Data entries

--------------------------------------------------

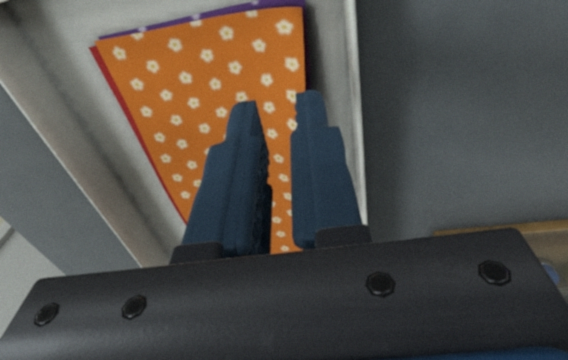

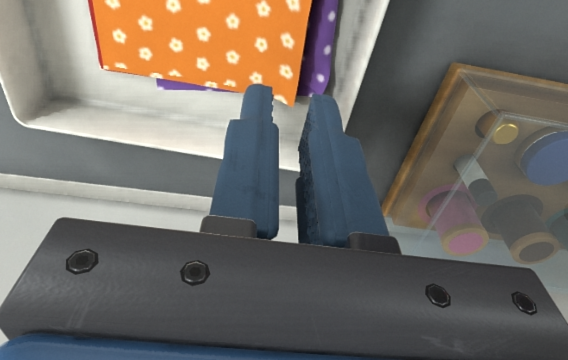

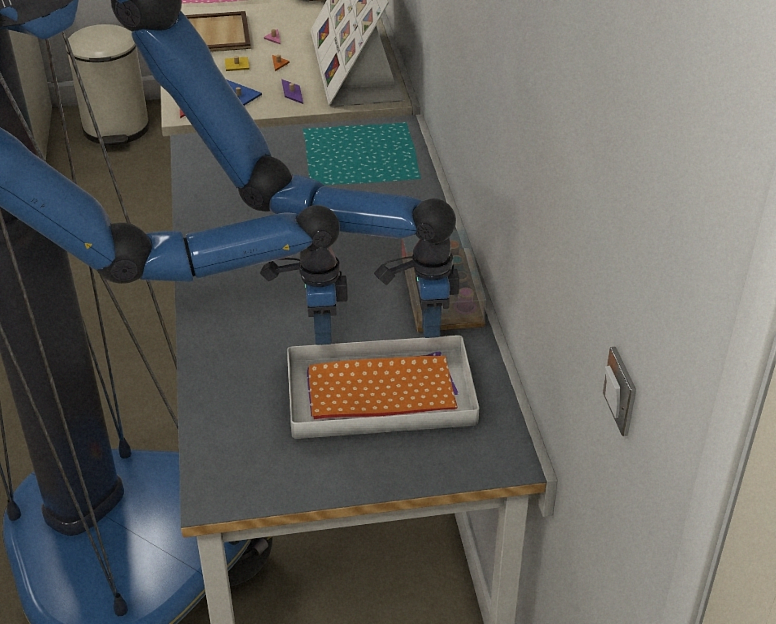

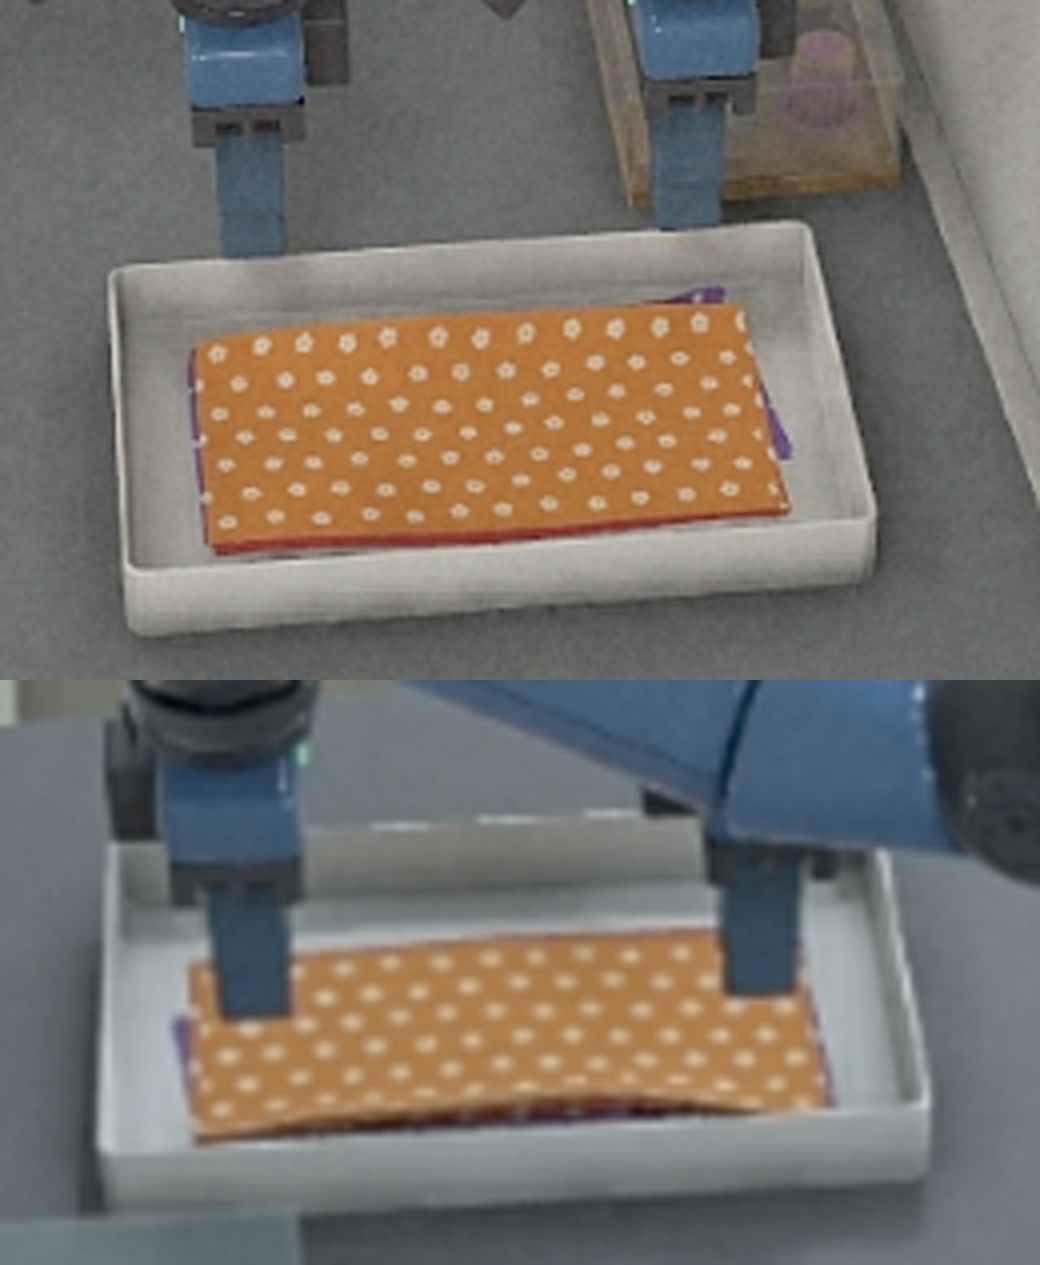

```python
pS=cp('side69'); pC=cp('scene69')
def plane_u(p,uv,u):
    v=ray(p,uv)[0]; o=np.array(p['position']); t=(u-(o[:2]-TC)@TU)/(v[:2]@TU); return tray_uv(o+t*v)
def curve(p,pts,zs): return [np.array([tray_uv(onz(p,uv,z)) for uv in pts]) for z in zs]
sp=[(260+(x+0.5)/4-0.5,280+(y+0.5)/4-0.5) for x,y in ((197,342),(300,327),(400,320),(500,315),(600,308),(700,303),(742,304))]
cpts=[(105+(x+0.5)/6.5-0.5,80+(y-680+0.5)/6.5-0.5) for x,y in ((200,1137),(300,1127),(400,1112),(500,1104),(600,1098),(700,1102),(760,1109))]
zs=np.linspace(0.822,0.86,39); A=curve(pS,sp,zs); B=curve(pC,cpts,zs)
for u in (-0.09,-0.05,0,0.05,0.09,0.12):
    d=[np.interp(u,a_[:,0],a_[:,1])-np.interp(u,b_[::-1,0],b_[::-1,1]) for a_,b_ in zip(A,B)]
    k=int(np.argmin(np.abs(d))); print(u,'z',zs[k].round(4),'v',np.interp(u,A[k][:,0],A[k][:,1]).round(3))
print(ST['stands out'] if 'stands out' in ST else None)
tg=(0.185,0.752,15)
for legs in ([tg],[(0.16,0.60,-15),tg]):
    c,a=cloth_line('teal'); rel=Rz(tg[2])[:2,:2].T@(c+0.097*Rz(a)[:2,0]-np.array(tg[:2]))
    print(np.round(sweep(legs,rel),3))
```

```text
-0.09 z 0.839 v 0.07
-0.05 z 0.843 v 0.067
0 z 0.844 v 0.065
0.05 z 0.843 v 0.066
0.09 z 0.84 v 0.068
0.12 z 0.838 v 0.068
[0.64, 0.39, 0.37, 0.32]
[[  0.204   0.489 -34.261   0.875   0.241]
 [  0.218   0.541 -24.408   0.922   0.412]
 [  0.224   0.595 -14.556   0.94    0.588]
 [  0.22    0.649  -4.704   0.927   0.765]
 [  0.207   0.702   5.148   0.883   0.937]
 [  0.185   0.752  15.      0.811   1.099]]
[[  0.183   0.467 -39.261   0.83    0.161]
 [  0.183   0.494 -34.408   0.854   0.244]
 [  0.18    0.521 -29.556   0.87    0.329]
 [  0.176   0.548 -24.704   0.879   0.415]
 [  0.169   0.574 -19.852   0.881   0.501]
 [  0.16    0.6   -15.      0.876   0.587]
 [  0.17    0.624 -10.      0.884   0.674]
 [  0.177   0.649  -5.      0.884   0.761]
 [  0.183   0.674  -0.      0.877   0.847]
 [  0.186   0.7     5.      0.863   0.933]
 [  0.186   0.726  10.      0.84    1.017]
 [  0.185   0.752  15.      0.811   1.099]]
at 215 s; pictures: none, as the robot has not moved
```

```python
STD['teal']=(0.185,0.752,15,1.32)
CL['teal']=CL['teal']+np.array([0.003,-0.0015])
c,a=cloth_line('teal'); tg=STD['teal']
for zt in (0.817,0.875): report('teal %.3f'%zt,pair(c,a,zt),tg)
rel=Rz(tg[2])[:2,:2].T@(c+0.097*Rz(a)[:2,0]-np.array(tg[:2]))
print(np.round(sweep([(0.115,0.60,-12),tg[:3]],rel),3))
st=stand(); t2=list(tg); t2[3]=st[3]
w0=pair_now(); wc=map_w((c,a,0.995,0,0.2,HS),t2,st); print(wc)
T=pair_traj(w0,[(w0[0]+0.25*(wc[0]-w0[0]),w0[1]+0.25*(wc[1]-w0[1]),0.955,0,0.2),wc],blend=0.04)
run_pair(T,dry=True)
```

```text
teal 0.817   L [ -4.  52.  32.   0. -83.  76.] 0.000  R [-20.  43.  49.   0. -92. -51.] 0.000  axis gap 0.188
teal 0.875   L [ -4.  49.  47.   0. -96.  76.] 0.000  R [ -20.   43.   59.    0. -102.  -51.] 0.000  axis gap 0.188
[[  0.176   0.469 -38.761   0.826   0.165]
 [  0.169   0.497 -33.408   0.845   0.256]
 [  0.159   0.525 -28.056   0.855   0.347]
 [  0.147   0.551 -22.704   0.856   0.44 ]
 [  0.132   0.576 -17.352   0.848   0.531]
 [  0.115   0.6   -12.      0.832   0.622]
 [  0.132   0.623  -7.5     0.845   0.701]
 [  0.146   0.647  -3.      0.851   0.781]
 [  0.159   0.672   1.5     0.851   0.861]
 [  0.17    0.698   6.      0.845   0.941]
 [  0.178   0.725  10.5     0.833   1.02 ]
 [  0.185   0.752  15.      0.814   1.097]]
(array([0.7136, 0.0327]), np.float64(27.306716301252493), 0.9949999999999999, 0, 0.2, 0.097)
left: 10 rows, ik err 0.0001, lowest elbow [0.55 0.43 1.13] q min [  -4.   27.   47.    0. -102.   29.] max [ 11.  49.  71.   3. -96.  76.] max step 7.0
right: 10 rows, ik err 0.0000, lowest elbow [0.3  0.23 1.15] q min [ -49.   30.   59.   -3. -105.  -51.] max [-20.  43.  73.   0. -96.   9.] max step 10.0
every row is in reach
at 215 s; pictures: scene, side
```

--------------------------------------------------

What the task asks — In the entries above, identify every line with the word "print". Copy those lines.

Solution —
    k=int(np.argmin(np.abs(d))); print(u,'z',zs[k].round(4),'v',np.interp(u,A[k][:,0],A[k][:,1]).round(3))
print(ST['stands out'] if 'stands out' in ST else None)
    print(np.round(sweep(legs,rel),3))
print(np.round(sweep([(0.115,0.60,-12),tg[:3]],rel),3))
w0=pair_now(); wc=map_w((c,a,0.995,0,0.2,HS),t2,st); print(wc)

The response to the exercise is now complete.